Bile acid malabsorption can be detected by the measurement of the serum 7a-hydroxy-4-cholesten-3-one, an intermediate in the bile acid biosynthetic pathway, which is increased in the presence of increased bile acid turnover. • The test is not widely available at present, but it can replace the expensive 75Se-homotaurocholate (75Se-HCAT) test in which the percentage retention of an oral dose of this synthetic gamma-emitting bile salt is estimated by whole body scanning, 7 days after its administration.
They arise in the gut or in tissues derived from the embryological foregut (e.g. the bronchus or thyroid). • Ileum and the ileocaeccal region are the commonest sites. • The tumours produce vasoactive amines which, because of the venous drainage of the tumours, are usually carried directly to the liver and there inactivated. • Symptoms are only likely to occur either when the tumour has metastasized to the liver, or the tumour drains into the systemic circulation (e.g. bronchial adenoma of the carcinoid type).

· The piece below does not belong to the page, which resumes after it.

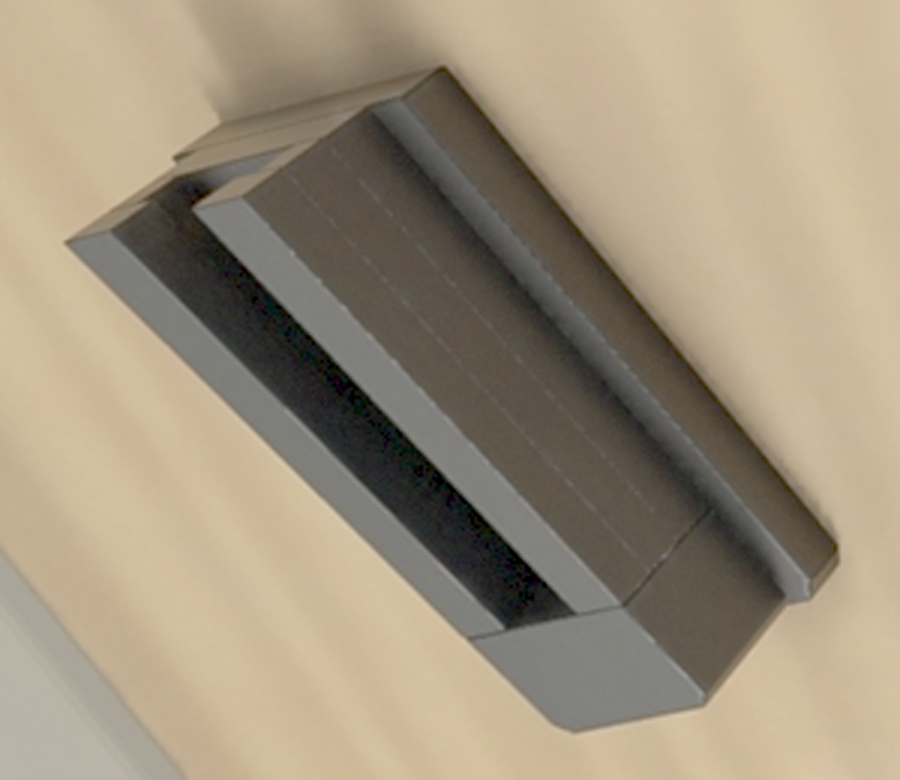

Most carcinoid tumours secrete excessive amount of 5-hydroxytryptamine (5-HT; serotonin), which is metabolized and excreted in urine as 5-hydroxy indole acetic acid (5-HIAA). • Atypical carcinoid tumours secrete excessive amounts of 5-hydroxytryptophan (5-HTP) and relatively little 5-HT; they may secrete histamine. • Whereas only about 1% of dietary tryptophan is normally metabolized to 5-HTP, and 5-HIAA, in the carcinoid syndrome, as much as 60% of dietary tryptophan is metabolized along this hydroxyindole pathway.
The carcinoid syndrome is usually associated with tumours of the terminal ileum and extensive secondary deposits in the liver. • The main features include flushing attacks, abdominal colic and diarrhea, and dyspnoea, sometimes associated with asthmatic attacks. • Carcinoid tumours can give rise to severe hypoproteinaemia and edema, even in the absence of cardiac complications.

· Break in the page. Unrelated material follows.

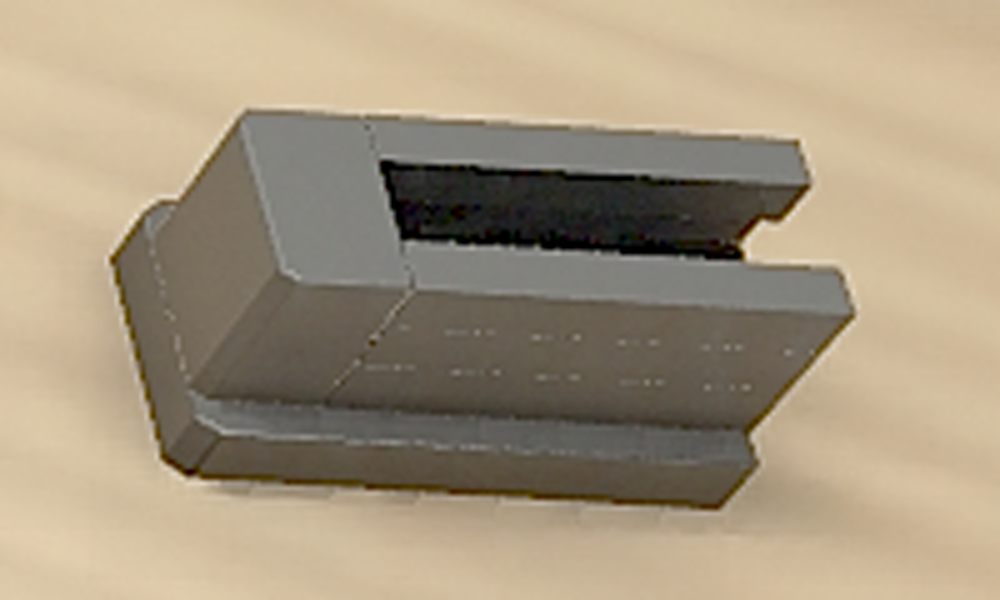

There may also be signs of niacin deficiency, due to major diversion of tryptophan metabolism away from pathway leading to niacin production. • Some carcinoid tumours produce ACTH or ACTH like peptides, and may cause Cushing's syndrome in the absence of the symptoms commonly associated with the carcinoid syndrome
Biochemical investigation of 5-HT metabolism: • Measurement of 5-HIAA excretion in a 24 hour urine sample is the most widely performed investigation. • Bananas and tomatoes contain large amounts of 5-HT; they should not be eaten the day before or during the urine collection. • Timing of urine collection: if attacks are frequent, the time of starting the collection is unimportant. If attacks are less often than daily, the patient should be instructed to wait and begin the collection when the next attack occurs.